The words slipped out of the darkness, thin and weightless, barely denting the sultry warmth of the night air. In the unlit street at the wrong end of Nassau, Dodie Wyatt halted, nerves tight.
“Who’s there?” she called out.
A soft groan. A stifled curse. A rustle of movement. Then stillness settled down in the shadows once more.
“Who’s there?” she called again, sharper this time.
Silence. It was the stark kind of silence that only exists after midnight. The smell of the ocean was rolling in over the Bahamas, leaving its salty breath to linger on the beaches and in the humid corners of the city. Dodie knew that if she had a scrap of sense she would march straight to the far end of the street without stopping, but his words—that fragile “Help me”—had snared her. She moved toward the spot from which the groan had risen.
“Say something,” Dodie urged, as her eyes scoured the ink-black spaces. Her voice sounded ridiculously calm. “It’s too dark for me to see you. Where are you?”
There was no response. Her pulse kicked uneasily.
She was on her way home from her late shift at the Arcadia Hotel, where she worked as a waitress. Her feet ached, the kind of ache that she couldn’t ignore anymore because she had been standing for twelve hours straight and the only thing she wanted was to climb into bed and sleep. But now a stranger was asking for her help.
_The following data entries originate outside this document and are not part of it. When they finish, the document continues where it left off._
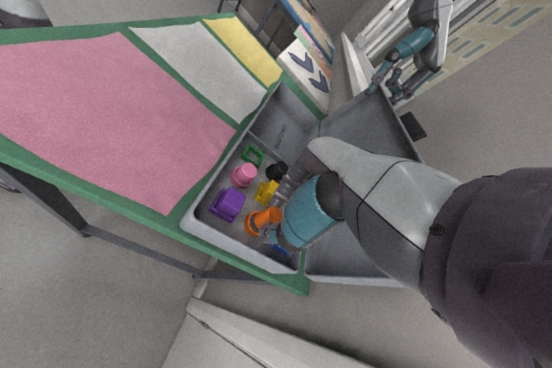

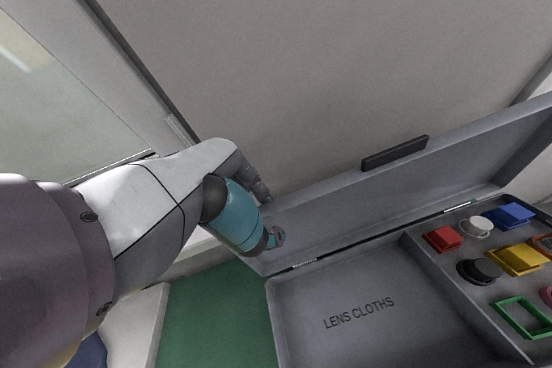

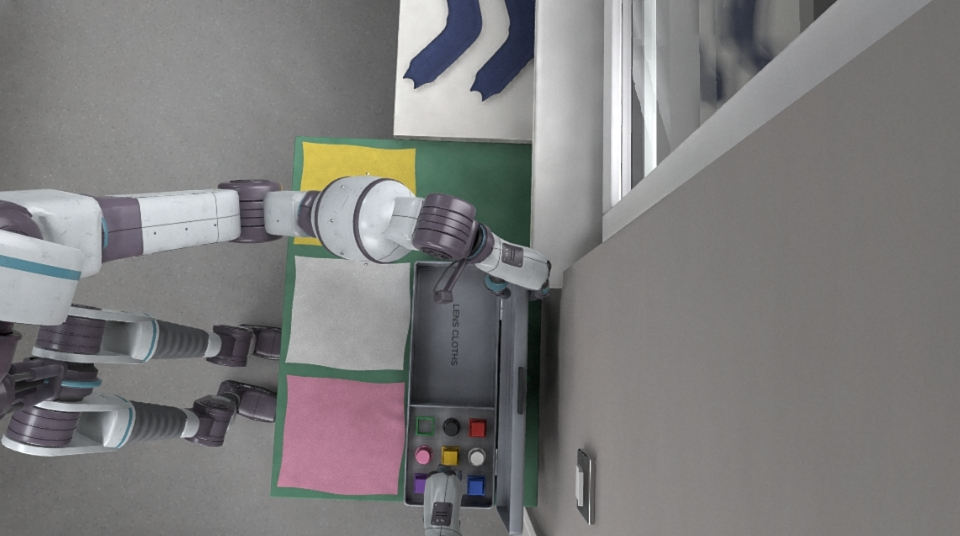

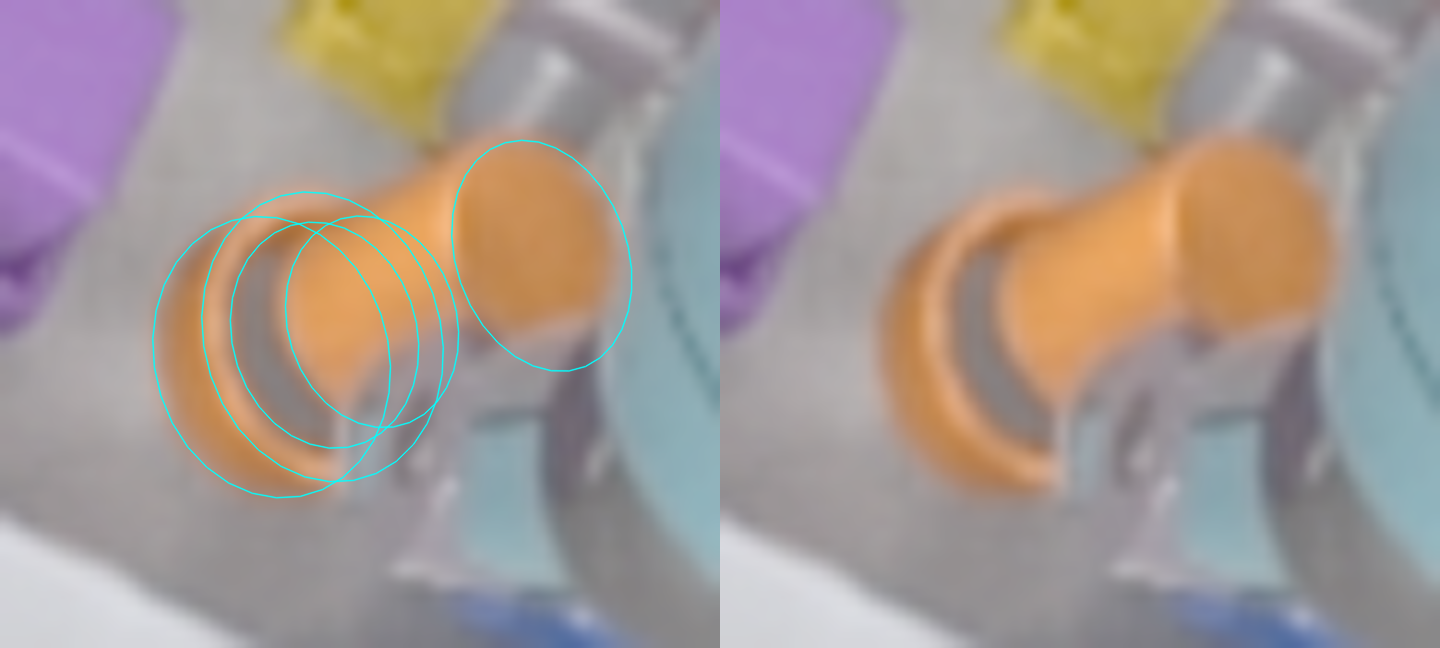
“I’ll help you,” she said, not sounding quite as calm as before as she moved closer to the wall. “Just show me where you are.”
A hand seized her ankle.
* * *
The wind drifted up the street in fits and starts, making a shutter rattle and a dog bark in a nearby yard, and even at this hour of the night the gust of air was warm and scented with tropical flowers. It was just enough to persuade the clouds to shift, so that moonlight spilled into the narrow space between the houses, and for the first time Dodie could make out the figure at her feet.
A big man was slumped against the wall like a rag doll, his chin sunk on his chest, his legs stretched out in front of him in the dirt. Dodie could see a head of bushy brown hair and a pale gray suit that was crumpled and stained. One of his hands scrabbled jerkily on the ground, trying to reconnect with the ankle she had snatched away, but his other hand lay clamped to the front of his white shirt. It didn’t look so white anymore because a black stain was spreading rapidly from under his palm. For a moment Dodie hesitated. She knew that if she knelt down beside this man, trouble would enter her life. She had grown up with trouble and could smell it at fifty paces, which was why she had avoided it ever since she first came to the Bahamas six years ago, when she was only sixteen and had no more sense than a hummingbird.
“Please . . . ?” he whispered.
She dropped to her knees. “You’re hurt.”
“Help me . . . to stand up.”
Dodie’s hand wrapped itself around his free hand and his fingers clung to hers.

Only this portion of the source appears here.